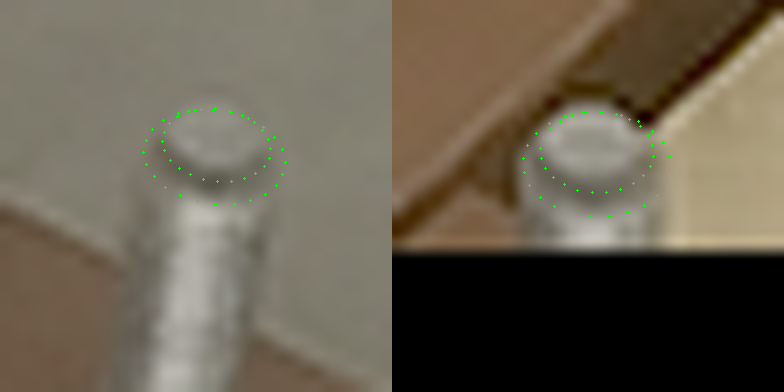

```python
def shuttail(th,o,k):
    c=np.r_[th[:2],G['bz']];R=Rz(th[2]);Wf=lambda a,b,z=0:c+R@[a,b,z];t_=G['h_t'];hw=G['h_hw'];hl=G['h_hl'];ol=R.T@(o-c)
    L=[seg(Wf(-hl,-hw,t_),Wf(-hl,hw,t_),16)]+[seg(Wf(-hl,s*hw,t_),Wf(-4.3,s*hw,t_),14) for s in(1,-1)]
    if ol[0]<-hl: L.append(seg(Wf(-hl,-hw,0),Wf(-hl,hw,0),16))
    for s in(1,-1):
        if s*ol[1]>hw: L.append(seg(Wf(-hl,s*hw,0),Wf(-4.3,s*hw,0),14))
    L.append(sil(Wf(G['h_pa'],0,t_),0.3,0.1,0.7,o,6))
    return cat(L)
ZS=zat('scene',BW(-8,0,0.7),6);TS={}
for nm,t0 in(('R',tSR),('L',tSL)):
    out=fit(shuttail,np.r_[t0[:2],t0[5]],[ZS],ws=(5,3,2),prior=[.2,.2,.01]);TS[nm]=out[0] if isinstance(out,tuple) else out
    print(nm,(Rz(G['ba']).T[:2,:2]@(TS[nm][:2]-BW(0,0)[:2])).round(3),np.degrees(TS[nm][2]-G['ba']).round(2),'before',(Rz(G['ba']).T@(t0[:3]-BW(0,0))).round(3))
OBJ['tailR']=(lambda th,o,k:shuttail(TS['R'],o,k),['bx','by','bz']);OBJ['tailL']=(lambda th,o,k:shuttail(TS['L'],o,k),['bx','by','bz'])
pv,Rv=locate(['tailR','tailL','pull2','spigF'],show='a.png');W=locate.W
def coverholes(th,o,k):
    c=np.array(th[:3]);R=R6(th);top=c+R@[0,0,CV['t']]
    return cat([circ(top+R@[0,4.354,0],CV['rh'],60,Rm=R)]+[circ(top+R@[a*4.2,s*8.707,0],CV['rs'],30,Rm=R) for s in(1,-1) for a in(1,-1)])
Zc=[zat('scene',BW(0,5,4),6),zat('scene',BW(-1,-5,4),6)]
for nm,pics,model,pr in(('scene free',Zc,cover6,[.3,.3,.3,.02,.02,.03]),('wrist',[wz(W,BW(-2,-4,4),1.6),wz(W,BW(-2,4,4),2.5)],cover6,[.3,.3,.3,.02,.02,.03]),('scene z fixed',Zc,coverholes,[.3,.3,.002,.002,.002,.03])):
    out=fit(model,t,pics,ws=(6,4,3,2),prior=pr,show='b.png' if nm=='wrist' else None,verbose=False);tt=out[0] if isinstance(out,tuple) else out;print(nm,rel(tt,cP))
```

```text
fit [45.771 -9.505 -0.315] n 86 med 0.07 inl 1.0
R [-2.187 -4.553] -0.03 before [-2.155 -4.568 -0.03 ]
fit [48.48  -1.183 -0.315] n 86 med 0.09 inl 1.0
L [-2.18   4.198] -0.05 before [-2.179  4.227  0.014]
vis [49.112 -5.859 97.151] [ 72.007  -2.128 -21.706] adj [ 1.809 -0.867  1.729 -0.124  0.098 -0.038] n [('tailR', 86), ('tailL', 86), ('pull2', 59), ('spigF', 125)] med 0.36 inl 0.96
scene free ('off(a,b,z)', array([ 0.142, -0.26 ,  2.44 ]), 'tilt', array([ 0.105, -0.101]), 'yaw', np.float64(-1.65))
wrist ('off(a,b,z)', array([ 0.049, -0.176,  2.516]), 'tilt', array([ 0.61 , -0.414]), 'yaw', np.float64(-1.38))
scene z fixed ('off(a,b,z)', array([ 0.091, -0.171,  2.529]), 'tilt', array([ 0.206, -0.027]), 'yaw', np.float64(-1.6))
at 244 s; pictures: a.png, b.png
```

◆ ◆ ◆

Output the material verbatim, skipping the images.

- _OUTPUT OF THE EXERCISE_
```python
def shuttail(th,o,k):
    c=np.r_[th[:2],G['bz']];R=Rz(th[2]);Wf=lambda a,b,z=0:c+R@[a,b,z];t_=G['h_t'];hw=G['h_hw'];hl=G['h_hl'];ol=R.T@(o-c)
    L=[seg(Wf(-hl,-hw,t_),Wf(-hl,hw,t_),16)]+[seg(Wf(-hl,s*hw,t_),Wf(-4.3,s*hw,t_),14) for s in(1,-1)]
    if ol[0]<-hl: L.append(seg(Wf(-hl,-hw,0),Wf(-hl,hw,0),16))
    for s in(1,-1):
        if s*ol[1]>hw: L.append(seg(Wf(-hl,s*hw,0),Wf(-4.3,s*hw,0),14))
    L.append(sil(Wf(G['h_pa'],0,t_),0.3,0.1,0.7,o,6))
    return cat(L)
ZS=zat('scene',BW(-8,0,0.7),6);TS={}
for nm,t0 in(('R',tSR),('L',tSL)):
    out=fit(shuttail,np.r_[t0[:2],t0[5]],[ZS],ws=(5,3,2),prior=[.2,.2,.01]);TS[nm]=out[0] if isinstance(out,tuple) else out
    print(nm,(Rz(G['ba']).T[:2,:2]@(TS[nm][:2]-BW(0,0)[:2])).round(3),np.degrees(TS[nm][2]-G['ba']).round(2),'before',(Rz(G['ba']).T@(t0[:3]-BW(0,0))).round(3))
OBJ['tailR']=(lambda th,o,k:shuttail(TS['R'],o,k),['bx','by','bz']);OBJ['tailL']=(lambda th,o,k:shuttail(TS['L'],o,k),['bx','by','bz'])
pv,Rv=locate(['tailR','tailL','pull2','spigF'],show='a.png');W=locate.W
def coverholes(th,o,k):
    c=np.array(th[:3]);R=R6(th);top=c+R@[0,0,CV['t']]
    return cat([circ(top+R@[0,4.354,0],CV['rh'],60,Rm=R)]+[circ(top+R@[a*4.2,s*8.707,0],CV['rs'],30,Rm=R) for s in(1,-1) for a in(1,-1)])
Zc=[zat('scene',BW(0,5,4),6),zat('scene',BW(-1,-5,4),6)]
for nm,pics,model,pr in(('scene free',Zc,cover6,[.3,.3,.3,.02,.02,.03]),('wrist',[wz(W,BW(-2,-4,4),1.6),wz(W,BW(-2,4,4),2.5)],cover6,[.3,.3,.3,.02,.02,.03]),('scene z fixed',Zc,coverholes,[.3,.3,.002,.002,.002,.03])):
    out=fit(model,t,pics,ws=(6,4,3,2),prior=pr,show='b.png' if nm=='wrist' else None,verbose=False);tt=out[0] if isinstance(out,tuple) else out;print(nm,rel(tt,cP))
```

```text
fit [45.771 -9.505 -0.315] n 86 med 0.07 inl 1.0
R [-2.187 -4.553] -0.03 before [-2.155 -4.568 -0.03 ]
fit [48.48  -1.183 -0.315] n 86 med 0.09 inl 1.0
L [-2.18   4.198] -0.05 before [-2.179  4.227  0.014]
vis [49.112 -5.859 97.151] [ 72.007  -2.128 -21.706] adj [ 1.809 -0.867  1.729 -0.124  0.098 -0.038] n [('tailR', 86), ('tailL', 86), ('pull2', 59), ('spigF', 125)] med 0.36 inl 0.96
scene free ('off(a,b,z)', array([ 0.142, -0.26 ,  2.44 ]), 'tilt', array([ 0.105, -0.101]), 'yaw', np.float64(-1.65))
wrist ('off(a,b,z)', array([ 0.049, -0.176,  2.516]), 'tilt', array([ 0.61 , -0.414]), 'yaw', np.float64(-1.38))
scene z fixed ('off(a,b,z)', array([ 0.091, -0.171,  2.529]), 'tilt', array([ 0.206, -0.027]), 'yaw', np.float64(-1.6))
at 244 s; pictures: a.png, b.png
```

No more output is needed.